The archaeological record in the Southwest suggests that people here have long eaten bugs. Insects are represented in petroglyphs and on pottery, and stashes of insects have been found in caves and granaries.

There are historical reports of the Pima of Southern Arizona eating caterpillars, the Sand Papago eating grubs and the Navajo eating cicadas.

Accounts of "Mormon cricket" harvests include grasshoppers washing up on the shores of the Great Salt Lake by the millions, already salted, and insects caught in similar numbers with baskets placed in ditches while women whipped the grass nearby.

Archaeologists concluded that eating bugs made economic sense. One estimate found that these harvesting techniques meant that on the average, one person could feed four people for more than a month with an hour's work.

Humans did not eat insects just in lean times, Watson said. "As humans are modifying their environment, it's those larger things (like big game) that are affected," he said. "Insects and small reptiles like lizards are more difficult to overexploit."

A change in tastes, Crowley thinks, is a matter of education. At least two of Chapul's first sales involve a teaching element.

Kerry Schwartz, director of Arizona Project WET out of the University of Arizona's Water Resources Research Council, loved the idea of Chapul Bars so much that she bought 250 without tasting them.

She plans to serve the bars to teachers attending the program's training workshops this summer and to volunteers at its water festivals for fourth-graders across the state in the fall.

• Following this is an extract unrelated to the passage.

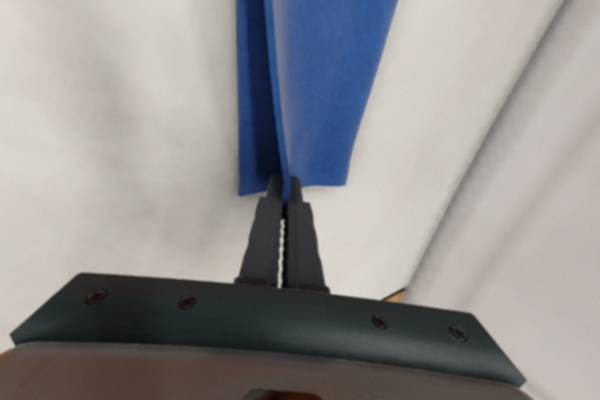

O.A.R.S. Companies Inc., a river-rafting company, also plans to buy some bars, Crowley said. The idea is to give them to passengers during talks about the human history along the Snake River, where there are petroglyphs of insects.

Other entrepreneurs are also working for change along the same lines.

Some top-tier restaurants in Europe and the U.S. have begun serving bugs, and companies that once sold insects only to pet stores are now expanding into selling bugs for use in human food.

Governments are acting, too. The United Nations Food and Agriculture Organization convened a conference on insects as food in January, and the European Union has sponsored a 1 million euro research project into insects' nutritional value.

Arguments for eating bugs

They're high in calories and protein. And compared to other livestock, insects:

• Need less feed.

• Produce less waste per pound of body weigh and, therefore, less ammonia, a greenhouse gas.

• Use far less water than livestock. Agriculture is the single biggest use of water.

• Need far less space. About 70 percent of the world's agricultural land goes to livestock.